Autumn is behind us, and the leaves shed by now-bare trees are blown to the four winds by the gales that sweep the crests of the Judean Hills.  Winter takes hold insistently with thick fogs and white frost that cover fields and car windshields alike.  And, finally, the rain, which each year is more fervently longed for and more rarely and meagerly seen.

This is the backdrop to our small but contemporary Hanukkah tale of olive trees planted, with the help of generous lovers of Israel, on the night of the sixth candle of the holiday on the hills between Alon Shvut and Elazar, where Judah Maccabee waged a fierce battle. Elazar is named for his brother.

There's nothing like a winter's night -- bitter cold, with pouring rain and slashing winds that no umbrella can resist, thick fog, and deep mud -- to turn Hanukkah night into Tu Be'Shvat in Netzer.  In weather like this, there's no danger that those seeking to prevent Jews from planting will be out and about.  So we exploited these optimal conditions and set to work, bringing in the tractors and ten mature olive trees for planting. 

Netzer israelnationalnews. n.m.

 Our purpose was two-fold:

a.

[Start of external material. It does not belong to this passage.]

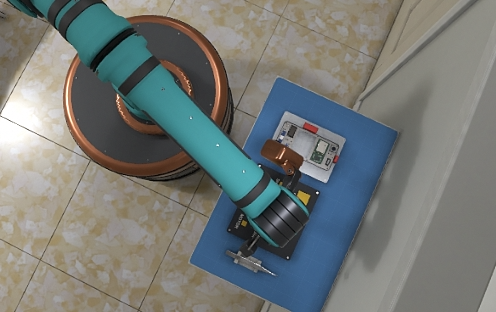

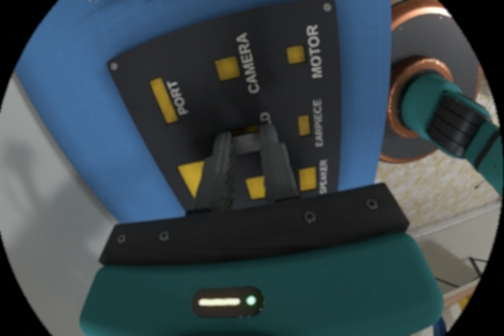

To replant the trees that Arabs uprooted in bright daylight last Friday as the happy culmination of a family "chafla" or feast.

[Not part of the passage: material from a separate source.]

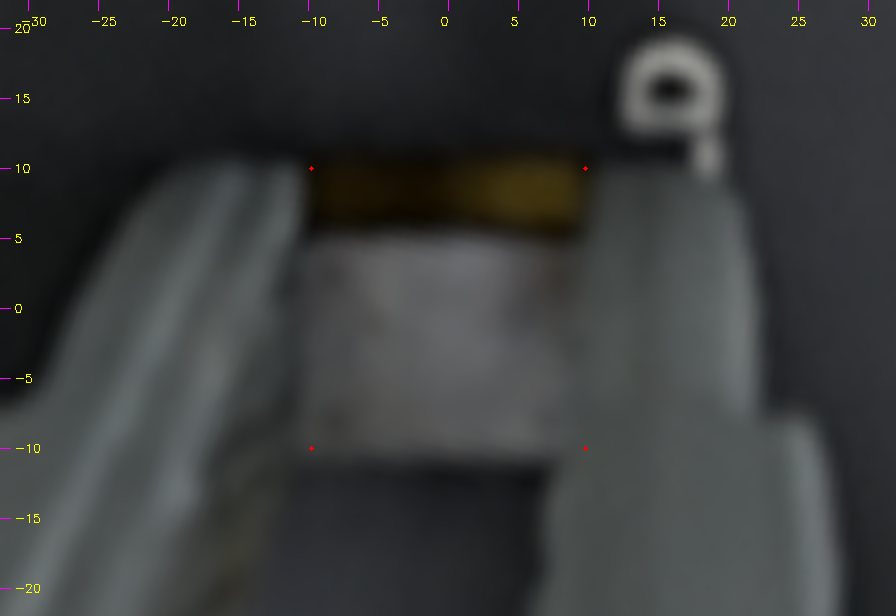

b. To do our own form of "price tag" - planting two trees for every tree uprooted. 

The work is hard.  First our shoes disappear in a thick mud that feels like cement.  Soon after, we lose the feeling in our feet that are numb with cold.  Gradually, the heavy rain soaks our overcoats, our fleece jackets underneath, then our sweaters, shirts and undergarments.  Add to this the strong wind chill factor, and there's no defense against defeat except to allow physical misery to be banished by the joy of seeing the old trees replanted together with the new ones.  And how beautiful they are: glorious in their fullness and maturity, standing upright like proud Jews in Mattityahu's army, fighting for a proud and independent Land of Israel.

Our trees are indeed soldiers because the tree that grabs the land with its roots is what decides if this land is ours.  This tree is our literal soldier in the field, striking a stake in the earth and holding our ground for us.  To our shame, trees planted by Arabs are protected whereas trees planted by Jews are like the Jews themselves frequent terror victims. 

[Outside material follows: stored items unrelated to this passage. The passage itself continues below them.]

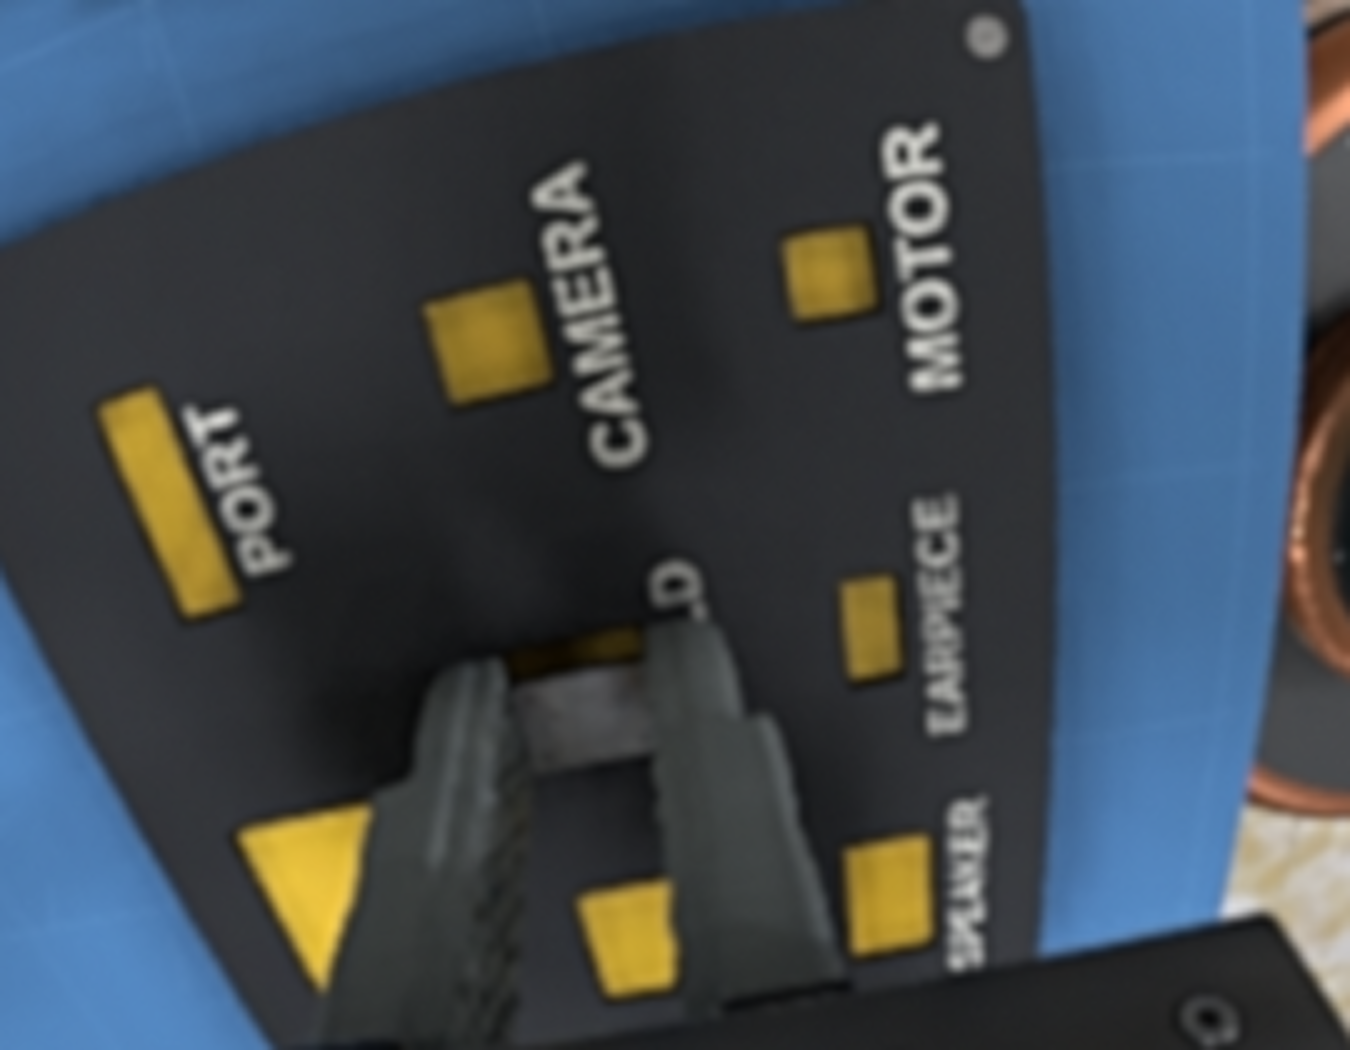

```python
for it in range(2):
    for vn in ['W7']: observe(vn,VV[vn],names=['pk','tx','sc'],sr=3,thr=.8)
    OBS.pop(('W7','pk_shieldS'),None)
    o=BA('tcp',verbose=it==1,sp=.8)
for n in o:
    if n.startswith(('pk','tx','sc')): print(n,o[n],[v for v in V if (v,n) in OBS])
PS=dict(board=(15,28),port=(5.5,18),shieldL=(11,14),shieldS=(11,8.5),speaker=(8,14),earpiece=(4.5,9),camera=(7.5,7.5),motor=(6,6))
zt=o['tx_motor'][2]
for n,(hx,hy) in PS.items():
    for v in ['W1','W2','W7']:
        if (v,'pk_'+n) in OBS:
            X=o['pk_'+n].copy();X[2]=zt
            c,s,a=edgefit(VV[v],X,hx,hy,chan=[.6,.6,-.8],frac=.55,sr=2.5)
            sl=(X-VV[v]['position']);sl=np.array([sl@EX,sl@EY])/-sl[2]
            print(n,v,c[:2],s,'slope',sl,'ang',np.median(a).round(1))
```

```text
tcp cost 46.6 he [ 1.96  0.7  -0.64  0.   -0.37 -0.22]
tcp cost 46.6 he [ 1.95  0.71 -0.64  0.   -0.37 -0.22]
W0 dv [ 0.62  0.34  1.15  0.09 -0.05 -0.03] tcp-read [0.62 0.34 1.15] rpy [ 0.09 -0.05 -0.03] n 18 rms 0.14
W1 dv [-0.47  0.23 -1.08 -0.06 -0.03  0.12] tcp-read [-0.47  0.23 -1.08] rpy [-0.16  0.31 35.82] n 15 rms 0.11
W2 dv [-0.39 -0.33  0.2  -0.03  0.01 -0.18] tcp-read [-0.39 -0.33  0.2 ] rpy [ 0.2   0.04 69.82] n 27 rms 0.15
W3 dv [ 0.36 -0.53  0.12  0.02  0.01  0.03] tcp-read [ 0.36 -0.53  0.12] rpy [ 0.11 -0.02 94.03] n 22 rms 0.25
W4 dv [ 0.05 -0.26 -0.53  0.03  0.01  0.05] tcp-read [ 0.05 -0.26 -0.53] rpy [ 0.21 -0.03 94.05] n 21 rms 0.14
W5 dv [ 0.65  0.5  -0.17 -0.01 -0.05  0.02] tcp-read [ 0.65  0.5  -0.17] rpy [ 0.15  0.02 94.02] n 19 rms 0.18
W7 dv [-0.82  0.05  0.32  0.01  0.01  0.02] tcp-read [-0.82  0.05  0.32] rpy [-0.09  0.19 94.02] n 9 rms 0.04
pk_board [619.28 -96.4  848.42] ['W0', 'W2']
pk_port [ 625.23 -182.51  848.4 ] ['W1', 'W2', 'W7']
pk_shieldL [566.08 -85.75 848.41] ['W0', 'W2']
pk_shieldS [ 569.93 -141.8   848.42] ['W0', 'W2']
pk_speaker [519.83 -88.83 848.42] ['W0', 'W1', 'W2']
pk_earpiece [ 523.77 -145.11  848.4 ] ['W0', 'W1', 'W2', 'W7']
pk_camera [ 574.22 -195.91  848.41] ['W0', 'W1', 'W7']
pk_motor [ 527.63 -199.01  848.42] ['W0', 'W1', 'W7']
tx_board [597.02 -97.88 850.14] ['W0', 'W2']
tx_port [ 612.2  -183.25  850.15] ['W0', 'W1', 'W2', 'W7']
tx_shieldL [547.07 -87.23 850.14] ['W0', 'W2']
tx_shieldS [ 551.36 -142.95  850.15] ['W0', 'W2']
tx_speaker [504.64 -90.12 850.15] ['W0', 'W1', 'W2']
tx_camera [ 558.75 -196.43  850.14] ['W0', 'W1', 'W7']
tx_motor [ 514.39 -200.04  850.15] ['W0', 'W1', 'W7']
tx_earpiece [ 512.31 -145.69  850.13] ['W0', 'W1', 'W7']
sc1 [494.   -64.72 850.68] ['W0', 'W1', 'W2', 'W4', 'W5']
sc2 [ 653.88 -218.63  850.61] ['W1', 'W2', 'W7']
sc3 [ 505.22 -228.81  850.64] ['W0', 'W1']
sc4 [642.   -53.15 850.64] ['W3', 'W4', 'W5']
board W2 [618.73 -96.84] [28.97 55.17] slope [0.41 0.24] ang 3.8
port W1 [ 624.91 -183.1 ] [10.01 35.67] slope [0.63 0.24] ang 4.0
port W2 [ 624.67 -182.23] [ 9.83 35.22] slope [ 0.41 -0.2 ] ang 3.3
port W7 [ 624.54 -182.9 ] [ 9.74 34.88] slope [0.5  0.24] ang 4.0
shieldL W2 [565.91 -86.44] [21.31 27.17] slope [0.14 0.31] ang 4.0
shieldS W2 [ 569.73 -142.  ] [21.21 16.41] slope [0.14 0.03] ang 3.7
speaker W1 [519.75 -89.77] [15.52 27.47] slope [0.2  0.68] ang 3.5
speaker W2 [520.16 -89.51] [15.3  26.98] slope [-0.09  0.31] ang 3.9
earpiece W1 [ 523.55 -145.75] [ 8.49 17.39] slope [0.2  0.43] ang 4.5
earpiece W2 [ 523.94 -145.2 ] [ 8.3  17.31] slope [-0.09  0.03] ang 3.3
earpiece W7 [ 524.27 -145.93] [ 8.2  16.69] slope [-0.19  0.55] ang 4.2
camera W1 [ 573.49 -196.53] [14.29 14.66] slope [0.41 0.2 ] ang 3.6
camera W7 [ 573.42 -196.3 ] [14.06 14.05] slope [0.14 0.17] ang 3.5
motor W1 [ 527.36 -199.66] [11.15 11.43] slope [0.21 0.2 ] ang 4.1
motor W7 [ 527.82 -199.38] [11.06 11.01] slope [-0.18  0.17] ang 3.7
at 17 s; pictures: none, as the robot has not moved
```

All of Europe has been drafted to plant Arab trees.  Signs of the European Union adorn the area, boasting of Europe's generous donations that enable the Arabs to wage agricultural jihad and steal the land from the Jews.  The U.N. patrols the hills around Netzer so that no harm should come to the precious Arab trees

And our trees, despite the persecutions, fight valiantly to strike roots in the land of our fathers.  They suffer repeated and brutal, uprootings, seizures, and impoundings. The road is long, hard, and painful, like the way of all things true that try to assert themselves against vested falsehoods.

"Rabbi Yochanan said: Why is Israel compared to an olive tree?  To tell you that just as an olive tree only releases its oil by pressing, so too Israel only returns to the proper path by way of suffering and persecution." (Tractate Menachot 53)  And it further says in the Midrash: "Israel is called a leafy olive tree since it creates light for all."  (Shmot Rabba 36)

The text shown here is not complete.